ぬこ日和
「モフれーーー!」
私はシャケ入りまんまで誘き出したぬこ(ネコではない! ここ重要!)に全力で突撃した。
「う、わぁあああ!」
ぬこが怯え、逃げ出そうとする。
けれど、私は逃がさない。
「ぐへへ、もふもふさせろ〜」
「怖いお姉さんがいるーー!!?」
ぬこはシッポをピンと立てて威嚇する。
「私に見つかったのが運の尽きよ……にゃおー」
私はぬこを全力でハグすると、ハグしたまま地面を転がった。
そして数十分後。
「ぬこ可愛いよ。

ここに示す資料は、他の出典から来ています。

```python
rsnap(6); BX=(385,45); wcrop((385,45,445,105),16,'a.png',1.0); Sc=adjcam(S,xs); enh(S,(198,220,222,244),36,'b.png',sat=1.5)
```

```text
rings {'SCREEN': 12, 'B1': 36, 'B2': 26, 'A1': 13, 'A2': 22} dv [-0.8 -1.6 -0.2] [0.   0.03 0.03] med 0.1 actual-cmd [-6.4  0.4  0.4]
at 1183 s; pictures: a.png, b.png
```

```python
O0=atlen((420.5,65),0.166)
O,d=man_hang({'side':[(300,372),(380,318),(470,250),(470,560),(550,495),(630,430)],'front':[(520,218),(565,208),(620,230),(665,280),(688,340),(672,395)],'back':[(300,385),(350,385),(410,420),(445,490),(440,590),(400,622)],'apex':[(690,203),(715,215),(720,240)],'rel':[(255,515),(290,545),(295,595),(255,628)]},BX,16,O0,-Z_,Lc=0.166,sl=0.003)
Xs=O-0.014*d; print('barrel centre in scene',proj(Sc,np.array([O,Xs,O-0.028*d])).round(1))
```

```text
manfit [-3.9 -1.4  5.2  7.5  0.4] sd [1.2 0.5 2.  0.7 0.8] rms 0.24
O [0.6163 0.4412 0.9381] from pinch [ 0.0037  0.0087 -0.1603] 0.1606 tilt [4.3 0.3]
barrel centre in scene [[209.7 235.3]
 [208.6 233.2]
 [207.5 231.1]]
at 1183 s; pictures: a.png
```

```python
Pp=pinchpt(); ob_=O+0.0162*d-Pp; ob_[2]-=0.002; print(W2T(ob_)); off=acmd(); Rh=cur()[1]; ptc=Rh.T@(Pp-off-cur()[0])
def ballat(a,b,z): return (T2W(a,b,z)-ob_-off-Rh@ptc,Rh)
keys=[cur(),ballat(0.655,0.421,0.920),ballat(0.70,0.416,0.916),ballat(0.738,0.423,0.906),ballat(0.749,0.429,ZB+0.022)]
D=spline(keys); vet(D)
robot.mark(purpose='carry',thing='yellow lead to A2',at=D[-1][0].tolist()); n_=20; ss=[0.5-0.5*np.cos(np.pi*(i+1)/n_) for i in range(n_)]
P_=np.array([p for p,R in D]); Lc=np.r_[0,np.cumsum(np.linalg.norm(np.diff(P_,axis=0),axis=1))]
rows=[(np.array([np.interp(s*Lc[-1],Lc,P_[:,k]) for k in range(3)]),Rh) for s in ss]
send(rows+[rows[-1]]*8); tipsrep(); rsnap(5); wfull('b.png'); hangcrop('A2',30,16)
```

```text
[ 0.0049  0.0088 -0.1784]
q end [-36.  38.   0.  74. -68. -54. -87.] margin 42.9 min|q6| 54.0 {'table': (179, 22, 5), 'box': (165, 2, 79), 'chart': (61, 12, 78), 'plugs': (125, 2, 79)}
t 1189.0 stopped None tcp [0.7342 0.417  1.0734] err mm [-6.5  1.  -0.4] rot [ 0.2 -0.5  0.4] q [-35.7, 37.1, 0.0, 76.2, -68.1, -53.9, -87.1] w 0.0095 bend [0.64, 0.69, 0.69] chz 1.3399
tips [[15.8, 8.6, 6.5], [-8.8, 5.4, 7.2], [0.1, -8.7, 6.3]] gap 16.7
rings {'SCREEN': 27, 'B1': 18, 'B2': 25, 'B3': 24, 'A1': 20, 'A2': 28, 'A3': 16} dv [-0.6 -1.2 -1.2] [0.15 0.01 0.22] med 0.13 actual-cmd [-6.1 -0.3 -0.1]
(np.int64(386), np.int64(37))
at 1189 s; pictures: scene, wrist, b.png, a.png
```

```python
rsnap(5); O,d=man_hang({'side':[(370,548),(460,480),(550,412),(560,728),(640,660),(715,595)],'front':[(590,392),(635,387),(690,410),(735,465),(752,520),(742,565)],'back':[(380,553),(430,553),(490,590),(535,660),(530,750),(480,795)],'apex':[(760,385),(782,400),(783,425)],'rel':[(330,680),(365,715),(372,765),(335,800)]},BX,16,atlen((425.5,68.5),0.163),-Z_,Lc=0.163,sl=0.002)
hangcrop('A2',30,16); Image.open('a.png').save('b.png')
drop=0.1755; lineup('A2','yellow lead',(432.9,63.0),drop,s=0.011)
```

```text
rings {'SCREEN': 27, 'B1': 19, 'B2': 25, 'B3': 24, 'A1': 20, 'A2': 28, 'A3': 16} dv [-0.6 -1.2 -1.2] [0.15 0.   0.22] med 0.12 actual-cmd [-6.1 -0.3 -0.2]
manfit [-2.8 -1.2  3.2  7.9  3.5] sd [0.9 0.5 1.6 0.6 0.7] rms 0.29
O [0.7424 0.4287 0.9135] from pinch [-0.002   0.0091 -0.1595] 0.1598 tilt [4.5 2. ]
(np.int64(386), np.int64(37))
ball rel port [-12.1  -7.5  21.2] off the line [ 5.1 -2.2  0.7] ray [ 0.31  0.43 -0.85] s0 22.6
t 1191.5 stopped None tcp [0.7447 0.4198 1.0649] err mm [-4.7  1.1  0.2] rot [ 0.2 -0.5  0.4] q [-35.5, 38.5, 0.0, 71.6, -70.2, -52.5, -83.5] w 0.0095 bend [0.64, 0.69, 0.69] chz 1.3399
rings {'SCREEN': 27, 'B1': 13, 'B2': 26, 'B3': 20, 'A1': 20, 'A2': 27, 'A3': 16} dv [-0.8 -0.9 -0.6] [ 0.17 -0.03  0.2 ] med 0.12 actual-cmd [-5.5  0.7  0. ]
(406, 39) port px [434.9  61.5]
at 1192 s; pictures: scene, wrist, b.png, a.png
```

ぬこ可愛いよ……ぬこ可愛い……」
ブツブツとぬこを撫でながらつぶやく怪しい人が現れる事案発生。
拘束がゆるくなったことに気付いたぬこが、にゃあと可愛く泣きながら私の顔をゆるくパンチしてきた。
私にはこう聴こえる。
「い、今だ! ぬこパンチ!」
ぐへへ。
可愛いなあ。
「もふもふさせろ〜このやろー!」
もふもふ。
もふもふもふもふ。
もふもふもふもふもふもふ。
「は、はっくしょん!」
あ、鼻水。
え!?
まさかぬこアレルギー?
まさかね。
「お姉さんが呆然としている間に……」
ぬこはスルリと私から逃げて行く。
だが。
「シッポが……!?」
ぬこのシッポを私はしっかりと掴んでいた。
「お風呂、マタタビ、猫じゃらし、お姉さんと、楽しいこと……はっくしょーん!!」
「大丈夫?」
ぬこが心配そうに聞く。
「大丈夫じゃないな……」
私は軽く火照りながら、にへらと笑った。
「だからさ。モフらせて?」
結局、風邪で寝込みました。
それからもふもふしたぬこと仲良くなったのは別の話。